Impact-Aware Model Predictive Control for UAV Landing on a Heaving Platform

TL;DR

This paper introduces an impact-aware MPC framework for UAV landings on moving platforms, modeling impacts with Newton's law and embedding it as an LCP to improve landing robustness.

Contribution

It presents a novel impact-aware MPC that predicts impact dynamics and reduces rebound, validated through simulations and real-world experiments.

Findings

Restitution-aware prediction reduces pre-impact velocity.

Landing robustness is improved with the impact-aware MPC.

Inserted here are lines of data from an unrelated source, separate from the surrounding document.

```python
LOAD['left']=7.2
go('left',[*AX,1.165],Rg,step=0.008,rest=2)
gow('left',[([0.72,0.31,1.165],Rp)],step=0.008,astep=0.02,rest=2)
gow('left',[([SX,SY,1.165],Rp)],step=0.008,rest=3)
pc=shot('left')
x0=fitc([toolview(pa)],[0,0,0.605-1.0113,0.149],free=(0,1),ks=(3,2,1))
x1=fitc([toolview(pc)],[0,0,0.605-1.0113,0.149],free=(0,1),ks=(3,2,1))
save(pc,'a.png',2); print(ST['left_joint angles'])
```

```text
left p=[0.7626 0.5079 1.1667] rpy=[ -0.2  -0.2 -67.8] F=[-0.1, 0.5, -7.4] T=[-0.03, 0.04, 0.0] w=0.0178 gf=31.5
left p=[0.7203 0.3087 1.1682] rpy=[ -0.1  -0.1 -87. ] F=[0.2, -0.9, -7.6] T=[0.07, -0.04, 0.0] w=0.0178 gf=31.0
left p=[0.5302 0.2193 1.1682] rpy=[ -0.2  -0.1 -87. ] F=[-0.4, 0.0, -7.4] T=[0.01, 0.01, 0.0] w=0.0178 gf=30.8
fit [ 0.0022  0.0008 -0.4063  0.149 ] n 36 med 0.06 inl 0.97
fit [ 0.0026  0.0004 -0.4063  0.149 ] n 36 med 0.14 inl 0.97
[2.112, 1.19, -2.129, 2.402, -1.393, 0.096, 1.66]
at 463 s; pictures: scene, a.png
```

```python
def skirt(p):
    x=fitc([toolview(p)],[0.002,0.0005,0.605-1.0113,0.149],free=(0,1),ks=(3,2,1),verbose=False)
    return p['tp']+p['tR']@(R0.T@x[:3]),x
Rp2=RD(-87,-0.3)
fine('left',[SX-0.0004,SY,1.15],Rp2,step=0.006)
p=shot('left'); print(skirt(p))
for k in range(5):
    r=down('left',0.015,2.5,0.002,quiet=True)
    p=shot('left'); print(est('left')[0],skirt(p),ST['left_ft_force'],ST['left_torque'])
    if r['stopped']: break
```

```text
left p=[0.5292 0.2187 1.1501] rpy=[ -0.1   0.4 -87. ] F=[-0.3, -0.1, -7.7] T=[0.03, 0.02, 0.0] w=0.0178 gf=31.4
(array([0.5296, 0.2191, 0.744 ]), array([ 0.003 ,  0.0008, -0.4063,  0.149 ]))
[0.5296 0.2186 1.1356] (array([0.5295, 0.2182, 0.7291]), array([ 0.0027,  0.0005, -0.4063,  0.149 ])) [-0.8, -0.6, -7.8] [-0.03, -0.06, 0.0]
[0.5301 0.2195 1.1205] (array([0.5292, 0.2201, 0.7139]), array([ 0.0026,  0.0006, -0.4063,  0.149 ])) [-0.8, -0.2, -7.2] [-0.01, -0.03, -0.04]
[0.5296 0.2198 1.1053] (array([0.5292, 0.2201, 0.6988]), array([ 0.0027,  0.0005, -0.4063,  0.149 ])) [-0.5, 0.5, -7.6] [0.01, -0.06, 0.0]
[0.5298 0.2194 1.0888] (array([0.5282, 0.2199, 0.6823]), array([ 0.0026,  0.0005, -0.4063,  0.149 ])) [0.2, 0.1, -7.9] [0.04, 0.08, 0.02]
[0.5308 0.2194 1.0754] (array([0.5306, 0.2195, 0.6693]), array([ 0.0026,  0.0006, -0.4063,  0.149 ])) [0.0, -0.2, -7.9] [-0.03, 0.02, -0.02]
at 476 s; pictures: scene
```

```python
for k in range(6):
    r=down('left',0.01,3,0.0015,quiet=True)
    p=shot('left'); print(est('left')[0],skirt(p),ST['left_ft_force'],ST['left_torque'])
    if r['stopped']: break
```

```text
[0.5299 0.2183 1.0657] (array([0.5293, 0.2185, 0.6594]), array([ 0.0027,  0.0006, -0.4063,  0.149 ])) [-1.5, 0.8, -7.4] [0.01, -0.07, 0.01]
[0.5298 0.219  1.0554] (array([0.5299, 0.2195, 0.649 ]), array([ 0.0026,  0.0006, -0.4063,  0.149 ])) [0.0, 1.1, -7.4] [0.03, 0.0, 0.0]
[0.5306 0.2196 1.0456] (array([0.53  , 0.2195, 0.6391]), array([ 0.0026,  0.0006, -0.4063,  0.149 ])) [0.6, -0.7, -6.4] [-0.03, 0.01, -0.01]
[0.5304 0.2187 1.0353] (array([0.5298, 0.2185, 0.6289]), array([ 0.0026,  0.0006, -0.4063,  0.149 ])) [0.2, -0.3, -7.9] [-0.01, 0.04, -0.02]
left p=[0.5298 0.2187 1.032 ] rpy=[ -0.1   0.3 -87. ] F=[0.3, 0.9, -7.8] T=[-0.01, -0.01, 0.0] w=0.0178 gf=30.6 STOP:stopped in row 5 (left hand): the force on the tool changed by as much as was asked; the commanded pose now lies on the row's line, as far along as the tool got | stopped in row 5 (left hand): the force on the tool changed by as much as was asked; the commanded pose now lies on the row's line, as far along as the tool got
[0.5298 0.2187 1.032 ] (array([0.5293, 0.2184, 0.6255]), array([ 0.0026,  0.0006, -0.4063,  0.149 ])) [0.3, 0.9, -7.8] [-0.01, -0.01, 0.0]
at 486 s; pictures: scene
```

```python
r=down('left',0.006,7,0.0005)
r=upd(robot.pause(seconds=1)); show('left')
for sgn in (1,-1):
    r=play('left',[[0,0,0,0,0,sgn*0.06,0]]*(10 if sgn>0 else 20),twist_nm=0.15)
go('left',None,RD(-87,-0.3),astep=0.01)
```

Experiments show an 86.2% reduction in post-impact deflection.

Abstract

Landing UAVs on heaving marine platforms is challenging because relative vertical motion can generate large impact forces and cause rebound on touchdown. To address this, we develop an impact-aware Model Predictive Control (MPC) framework that models landing as a velocity-level rigid-body impact governed by Newton's restitution law. We embed this as a linear complementarity problem (LCP) within the MPC dynamics to predict the discontinuous post-impact velocity and suppress rebound. In simulation, restitution-aware prediction reduces pre-impact relative velocity and improves landing robustness. Experiments on a heaving-deck testbed show an 86.2% reduction in post-impact deflection compared to a tracking MPC.